Leicestershire gang's fake vodka spread throughout UK

image captionThe HMRC raid in September 2009 followed a five-month surveillance operation

Tens of thousands of bottles of dangerous fake vodka ended up in shops across the UK following a "sophisticated" counterfeit operation in Leicestershire.

As the men behind the secret production line begin prison sentences, customs officers said they feared much of their illicit produce remained on sale.

The raid, which uncovered their rural factory, found enough industrial alcohol to make 100,000 bottles of fake vodka.

But it is thought a further 165,000 bottles had already been distributed across the UK.

HM Revenue and Customs (HMRC) discovered the scale of the operation when it raided the factory, at a rented farm near Melton Mowbray, in September 2009.

Professional labels

The gang's leader, Kevin Eddishaw, had organised a production line which started with methylated spirits imported from Poland.

This would then be treated and diluted by Polish chemist Wojciech Jan Herbst and relabelled as bottles of Glens Vodka, ready to be sent out.

Investigators subsequently found bottles manufactured by the gang in independent off-licences in London, Salford and Merthyr Tydfil.

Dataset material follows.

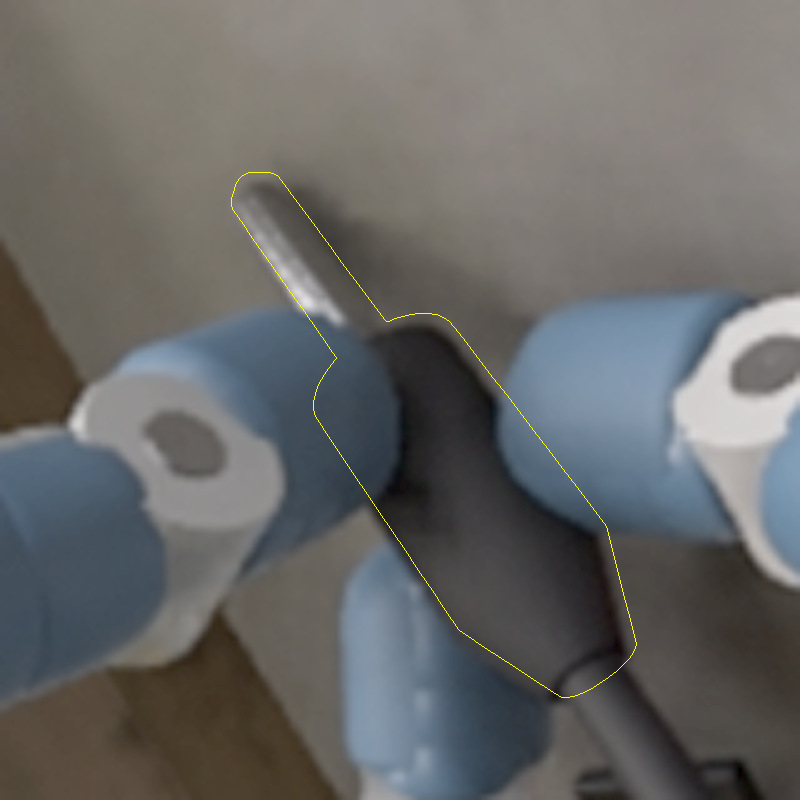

The bottles of vodka seized featured professionally printed labels, duty stamps and bottle tops - all of which were counterfeit.

Analysis of a sample bottle showed raised levels of methanol which can pose health risks, including the risk of blindness, if consumed in high quantities.

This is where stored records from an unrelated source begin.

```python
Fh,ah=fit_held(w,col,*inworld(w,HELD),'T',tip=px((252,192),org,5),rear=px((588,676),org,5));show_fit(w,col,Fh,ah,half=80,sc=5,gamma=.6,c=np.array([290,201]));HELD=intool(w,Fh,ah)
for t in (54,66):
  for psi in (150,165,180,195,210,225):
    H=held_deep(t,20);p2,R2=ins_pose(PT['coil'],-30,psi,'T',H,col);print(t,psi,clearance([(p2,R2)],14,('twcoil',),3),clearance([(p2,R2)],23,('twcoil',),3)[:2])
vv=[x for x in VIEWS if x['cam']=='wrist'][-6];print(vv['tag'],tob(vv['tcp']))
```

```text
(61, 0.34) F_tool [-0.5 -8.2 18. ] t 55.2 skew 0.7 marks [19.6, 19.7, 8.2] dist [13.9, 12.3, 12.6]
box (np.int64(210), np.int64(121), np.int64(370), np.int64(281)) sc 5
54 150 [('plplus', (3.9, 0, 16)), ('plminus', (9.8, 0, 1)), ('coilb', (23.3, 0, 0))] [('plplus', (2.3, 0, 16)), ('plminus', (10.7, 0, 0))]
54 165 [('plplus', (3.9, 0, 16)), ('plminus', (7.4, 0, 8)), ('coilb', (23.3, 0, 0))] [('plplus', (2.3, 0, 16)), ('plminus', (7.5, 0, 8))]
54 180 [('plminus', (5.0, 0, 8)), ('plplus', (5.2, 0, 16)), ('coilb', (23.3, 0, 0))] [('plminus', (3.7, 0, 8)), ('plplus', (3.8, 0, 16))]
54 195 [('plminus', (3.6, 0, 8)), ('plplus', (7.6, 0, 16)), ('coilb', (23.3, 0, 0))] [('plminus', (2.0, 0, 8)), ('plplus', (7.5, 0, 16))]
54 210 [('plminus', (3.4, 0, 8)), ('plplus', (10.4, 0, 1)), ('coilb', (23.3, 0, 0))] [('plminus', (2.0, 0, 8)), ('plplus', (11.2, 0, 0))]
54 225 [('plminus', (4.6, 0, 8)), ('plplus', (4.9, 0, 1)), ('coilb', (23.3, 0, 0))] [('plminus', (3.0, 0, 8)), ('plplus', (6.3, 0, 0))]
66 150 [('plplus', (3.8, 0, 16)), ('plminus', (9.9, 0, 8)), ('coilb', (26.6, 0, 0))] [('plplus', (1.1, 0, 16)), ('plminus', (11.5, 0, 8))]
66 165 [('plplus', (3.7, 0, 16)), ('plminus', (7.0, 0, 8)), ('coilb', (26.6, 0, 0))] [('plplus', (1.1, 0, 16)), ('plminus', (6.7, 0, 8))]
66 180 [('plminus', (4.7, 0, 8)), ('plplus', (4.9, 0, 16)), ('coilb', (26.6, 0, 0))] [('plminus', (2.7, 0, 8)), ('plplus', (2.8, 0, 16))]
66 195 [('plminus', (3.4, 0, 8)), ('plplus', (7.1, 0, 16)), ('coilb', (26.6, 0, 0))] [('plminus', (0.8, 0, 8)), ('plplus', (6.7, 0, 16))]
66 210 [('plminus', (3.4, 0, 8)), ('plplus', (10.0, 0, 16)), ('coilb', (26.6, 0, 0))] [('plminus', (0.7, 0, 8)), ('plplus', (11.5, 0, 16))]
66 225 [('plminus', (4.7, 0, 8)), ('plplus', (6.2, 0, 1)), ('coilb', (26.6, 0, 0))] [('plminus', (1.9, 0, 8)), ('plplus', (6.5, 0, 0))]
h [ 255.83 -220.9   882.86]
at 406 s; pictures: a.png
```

Simon De Kayne, assistant director of criminal investigation for HMRC, said the gang had scant regard for any risk their vodka posed.

image captionBottles produced by the gang were found in off-licences around the UK

Unfit for humans

He said: "The gang were fully aware the counterfeit vodka they manufactured contained highly dangerous chemicals making it unfit for human consumption, but were interested only in making a profit at the expense of British taxpayers."

Each gang member had a specific role in the operation. John Humphreys was Eddishaw's right-hand man and Mark Gyles was the driver who transported the goods.

James Fyfe was the site foreman of Moscow Farm, which housed the group's factory and Michael Matthews was a printer who procured supplies of counterfeit labels and boxes.

The gang also employed migrant workers to keep the production line running - each of them put at risk by a work environment with a lack of health and safety provision.

The court heard there were no fire safety measures in the factory and the alcohol vapours alone could have triggered a major explosion if the lights had been switched on or a naked flame or cigarette had been lit.

Earlier this year an explosion at an illegal distillery in Boston in Lincolnshire left five men dead and another seriously injured.

Something similar could have quite easily taken place in Leicestershire.